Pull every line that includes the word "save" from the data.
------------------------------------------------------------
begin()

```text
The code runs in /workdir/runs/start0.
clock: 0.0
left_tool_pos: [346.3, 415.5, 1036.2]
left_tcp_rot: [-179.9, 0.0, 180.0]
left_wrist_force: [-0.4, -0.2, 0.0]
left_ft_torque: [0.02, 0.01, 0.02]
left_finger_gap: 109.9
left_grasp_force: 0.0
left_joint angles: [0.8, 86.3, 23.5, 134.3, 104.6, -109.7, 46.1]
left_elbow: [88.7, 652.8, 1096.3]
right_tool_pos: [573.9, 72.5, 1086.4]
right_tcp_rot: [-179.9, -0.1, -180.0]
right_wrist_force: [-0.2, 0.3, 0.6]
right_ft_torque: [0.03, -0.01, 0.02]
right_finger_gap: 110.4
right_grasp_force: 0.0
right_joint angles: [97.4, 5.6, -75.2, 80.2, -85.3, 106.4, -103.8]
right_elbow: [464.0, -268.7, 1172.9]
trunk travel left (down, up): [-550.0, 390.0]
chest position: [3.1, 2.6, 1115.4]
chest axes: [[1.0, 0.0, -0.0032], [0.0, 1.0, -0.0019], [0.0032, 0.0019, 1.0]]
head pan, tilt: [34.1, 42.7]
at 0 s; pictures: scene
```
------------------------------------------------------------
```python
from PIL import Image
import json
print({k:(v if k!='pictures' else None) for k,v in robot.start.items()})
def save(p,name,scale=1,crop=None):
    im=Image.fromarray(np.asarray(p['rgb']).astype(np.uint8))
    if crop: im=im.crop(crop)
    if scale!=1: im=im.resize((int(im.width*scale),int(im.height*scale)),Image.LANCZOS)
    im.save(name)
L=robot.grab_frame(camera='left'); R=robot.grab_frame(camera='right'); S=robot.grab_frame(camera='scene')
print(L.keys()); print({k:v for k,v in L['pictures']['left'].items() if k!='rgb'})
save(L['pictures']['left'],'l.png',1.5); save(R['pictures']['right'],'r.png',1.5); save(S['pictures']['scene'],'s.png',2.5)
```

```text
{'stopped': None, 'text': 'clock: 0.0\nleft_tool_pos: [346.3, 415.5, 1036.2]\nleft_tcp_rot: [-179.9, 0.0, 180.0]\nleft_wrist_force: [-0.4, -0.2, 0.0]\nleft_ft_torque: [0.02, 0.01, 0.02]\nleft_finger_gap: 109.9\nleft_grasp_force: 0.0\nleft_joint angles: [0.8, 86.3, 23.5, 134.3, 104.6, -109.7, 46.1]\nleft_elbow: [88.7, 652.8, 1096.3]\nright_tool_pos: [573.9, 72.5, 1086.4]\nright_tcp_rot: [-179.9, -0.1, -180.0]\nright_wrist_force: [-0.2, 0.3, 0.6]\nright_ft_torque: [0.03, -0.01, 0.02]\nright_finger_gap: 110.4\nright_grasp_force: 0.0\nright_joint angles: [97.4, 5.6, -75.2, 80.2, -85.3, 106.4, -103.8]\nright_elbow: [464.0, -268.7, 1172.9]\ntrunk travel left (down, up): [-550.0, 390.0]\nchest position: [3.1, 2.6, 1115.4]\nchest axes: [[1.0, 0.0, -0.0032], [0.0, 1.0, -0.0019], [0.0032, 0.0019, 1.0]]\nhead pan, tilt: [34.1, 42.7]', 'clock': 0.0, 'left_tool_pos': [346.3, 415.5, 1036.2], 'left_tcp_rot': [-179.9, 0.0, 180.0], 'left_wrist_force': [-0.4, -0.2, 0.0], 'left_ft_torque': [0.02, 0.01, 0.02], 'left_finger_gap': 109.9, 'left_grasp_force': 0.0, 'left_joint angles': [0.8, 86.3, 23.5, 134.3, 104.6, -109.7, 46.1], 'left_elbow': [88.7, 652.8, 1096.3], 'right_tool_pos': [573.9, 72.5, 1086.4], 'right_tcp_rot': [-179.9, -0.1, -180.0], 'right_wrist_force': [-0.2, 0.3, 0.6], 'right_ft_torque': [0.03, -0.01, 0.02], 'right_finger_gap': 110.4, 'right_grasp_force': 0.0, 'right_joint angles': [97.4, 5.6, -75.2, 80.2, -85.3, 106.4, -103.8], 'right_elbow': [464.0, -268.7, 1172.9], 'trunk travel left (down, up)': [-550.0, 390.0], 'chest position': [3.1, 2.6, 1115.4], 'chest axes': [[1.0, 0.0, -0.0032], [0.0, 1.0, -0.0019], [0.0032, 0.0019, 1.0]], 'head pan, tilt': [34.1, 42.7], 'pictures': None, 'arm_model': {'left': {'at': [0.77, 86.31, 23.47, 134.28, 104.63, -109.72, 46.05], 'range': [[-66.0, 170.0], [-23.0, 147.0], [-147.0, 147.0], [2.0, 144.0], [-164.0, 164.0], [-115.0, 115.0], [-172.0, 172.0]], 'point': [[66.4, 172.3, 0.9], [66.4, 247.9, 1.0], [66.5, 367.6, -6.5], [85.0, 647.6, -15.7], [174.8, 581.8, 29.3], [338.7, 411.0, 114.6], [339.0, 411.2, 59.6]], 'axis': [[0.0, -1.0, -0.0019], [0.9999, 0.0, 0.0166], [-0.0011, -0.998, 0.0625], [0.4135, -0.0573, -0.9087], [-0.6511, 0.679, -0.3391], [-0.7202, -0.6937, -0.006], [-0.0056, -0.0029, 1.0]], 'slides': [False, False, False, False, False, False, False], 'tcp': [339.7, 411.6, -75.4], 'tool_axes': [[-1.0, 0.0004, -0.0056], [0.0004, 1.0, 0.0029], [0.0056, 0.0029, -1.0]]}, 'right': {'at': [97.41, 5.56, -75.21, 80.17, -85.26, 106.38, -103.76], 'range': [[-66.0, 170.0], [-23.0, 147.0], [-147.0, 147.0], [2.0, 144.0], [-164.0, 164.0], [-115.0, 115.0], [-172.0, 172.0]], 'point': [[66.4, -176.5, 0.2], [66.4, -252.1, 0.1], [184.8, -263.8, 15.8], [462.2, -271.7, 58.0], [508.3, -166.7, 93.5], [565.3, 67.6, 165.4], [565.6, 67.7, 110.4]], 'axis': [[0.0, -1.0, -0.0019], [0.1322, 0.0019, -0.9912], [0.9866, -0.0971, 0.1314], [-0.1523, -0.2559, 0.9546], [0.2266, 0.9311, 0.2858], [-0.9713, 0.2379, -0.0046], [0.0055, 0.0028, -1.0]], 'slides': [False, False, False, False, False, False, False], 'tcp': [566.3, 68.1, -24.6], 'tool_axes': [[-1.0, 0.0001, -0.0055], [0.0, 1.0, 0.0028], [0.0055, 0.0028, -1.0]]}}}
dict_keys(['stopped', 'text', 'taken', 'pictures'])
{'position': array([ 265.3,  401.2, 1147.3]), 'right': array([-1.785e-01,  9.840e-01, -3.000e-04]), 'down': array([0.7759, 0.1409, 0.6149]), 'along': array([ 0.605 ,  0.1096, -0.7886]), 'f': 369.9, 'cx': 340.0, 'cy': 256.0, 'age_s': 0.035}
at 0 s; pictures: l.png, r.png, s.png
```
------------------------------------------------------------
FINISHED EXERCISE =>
def save(p,name,scale=1,crop=None):
    im.save(name)
save(L['pictures']['left'],'l.png',1.5); save(R['pictures']['right'],'r.png',1.5); save(S['pictures']['scene'],'s.png',2.5)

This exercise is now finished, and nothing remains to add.